Lanz: Zoos, die ich kenne, sind gut geführt. Ich meine, das ist eine Kritik aus einer Wohlstandsgesellschaft heraus, in der es die Menschen völlig normal finden, für ein paar hundert Euro nach Afrika zu fliegen, um dort einen Löwen oder Leoparden in freier Wildbahn zu sehen. Ich bin gespannt, wie sich das dann mal verhält, wenn künftig das Fliegen aus wirtschaftlichen Gründen oder wegen Corona schwieriger wird. Da wird man vielleicht froh sein, wenn man in einen Zoo gehen kann. Denn dann kann das kleine Kind vielleicht mal in Beziehung zu einem Löwen treten und den mal brüllen hören. Denn so etwas passiert nicht über den Bildschirm.
Sind zoologische Gärten, die in ihrer modernen Form ja im 19. Jahrhundert ihre Wurzeln haben, in einer digitalen Welt aber nicht doch auch ein wenig aus der Zeit gefallen?
Lanz: Nein, das sehe ich nicht so.
Ein Argument für die Zoos ist auch, wie Sie sagten: Immer mehr Tierarten werden in freier Wildbahn ausgerottet oder sind von Ausrottung bedroht. Täglich sterben über 100 Tierarten. Sind Zoos eine Möglichkeit, diese Spezies zu retten?
Lanz: Ja klar, es gibt ja diverse Zuchtprogramme.
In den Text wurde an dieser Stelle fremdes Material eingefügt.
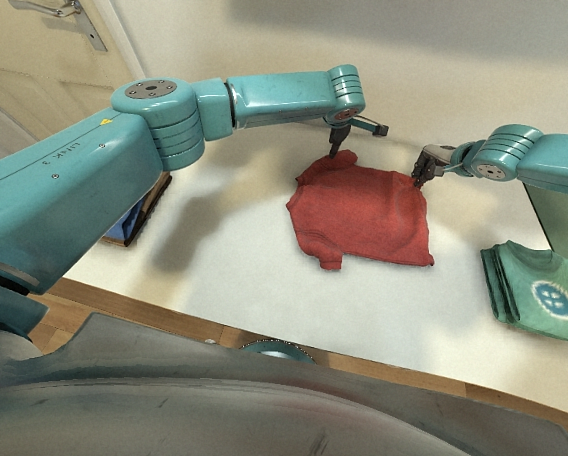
Die sind eine tolle Sache! Ich meine allerdings, die Spezies Mensch ist so aggressiv, da stellt sich natürlich grundsätzlich die Frage, ob man sich der langfristig erwehren kann.
Zoodesigner schlagen vor, dass in die Gehege mehr Tiere kommen, die besser zur jeweiligen Klimazone passen. Das wäre eine Abkehr vom traditionellen Tierpark, der exotische Tiere wie Eisbären, Leoparden und Löwen zur Schau stellt. Was halten Sie davon? Lanz: Ja, schauen Sie, ich habe die Tierärztin gespielt, bin aber keine Zooexpertin. Ich finde es aber auf jeden Fall nicht richtig, dass man in Mitteleuropa Eisbären in Zoos hält. Aber letztendlich müssen das Experten entscheiden. Ich finde, es ist wichtig, dass es den Tieren gut geht.
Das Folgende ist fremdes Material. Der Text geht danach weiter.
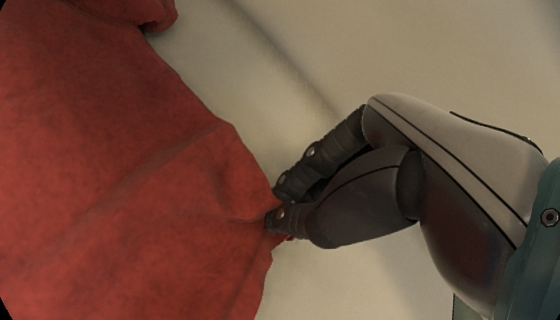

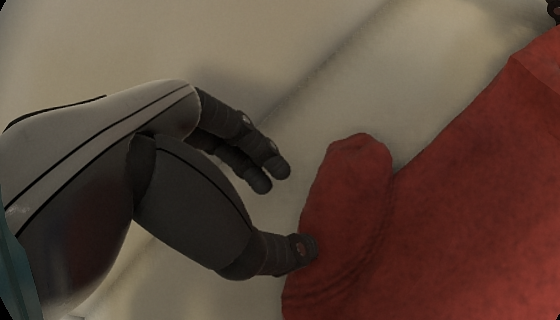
Mögen Sie eigentlich privat Tiere? Lanz: Ja, schon. Ich habe leider nur eine Katze. Aber ein Hund ist in unserer Familie ein großes Gesprächsthema. Im Moment habe ich auch eine große Leidenschaft für Pferde entwickelt.
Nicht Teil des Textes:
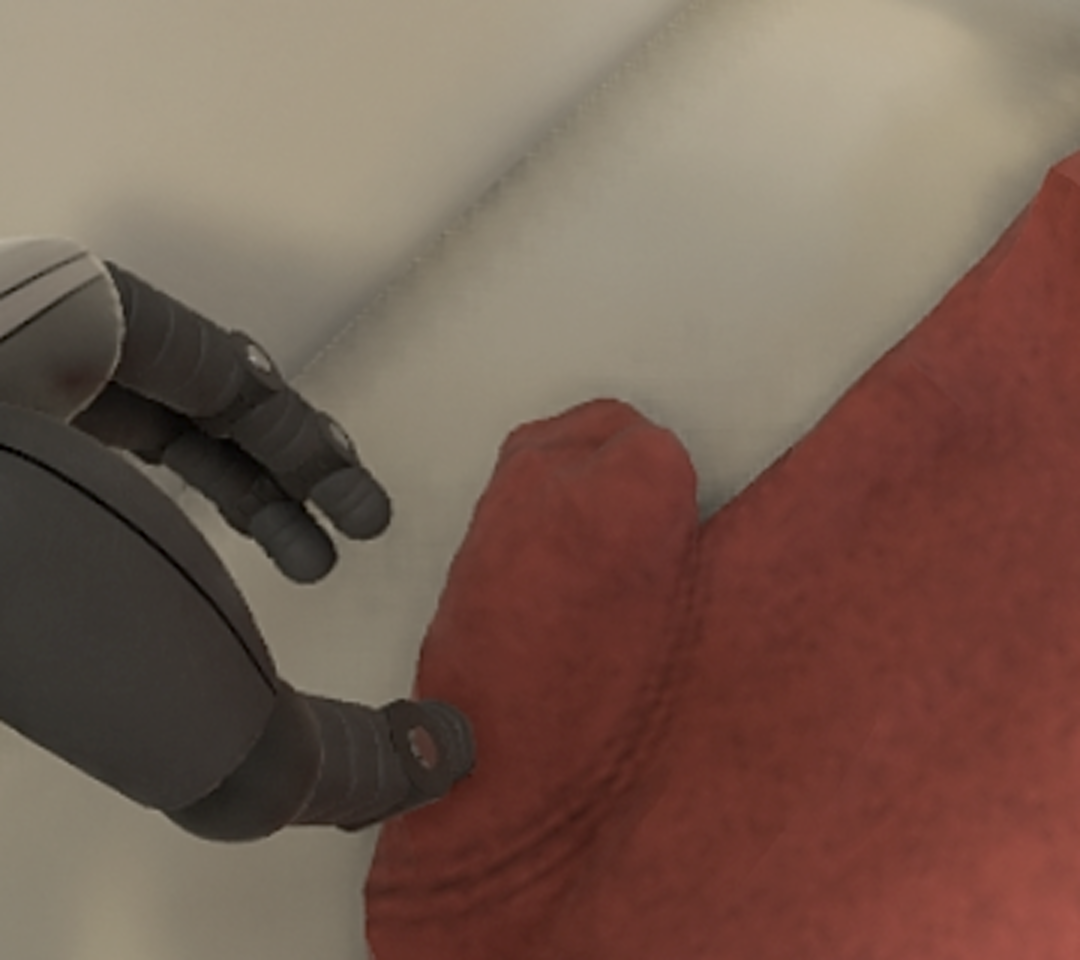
Gibt es dafür einen besonderen Grund? Lanz: Ja, ich habe in Corona-Zeiten meiner Freundin auf dem Pferdehof geholfen. Ich bin Frühaufsteherin und wache schon um fünf Uhr auf. Und da habe ich ihr angeboten, bei ihr vorbeizukommen und statt Gymnastik daheim den Stall auszumisten. Das hat mir Spaß gemacht. Und so bin ich zu den Pferden gekommen und habe dann auch angefangen, Reitstunden zu nehmen.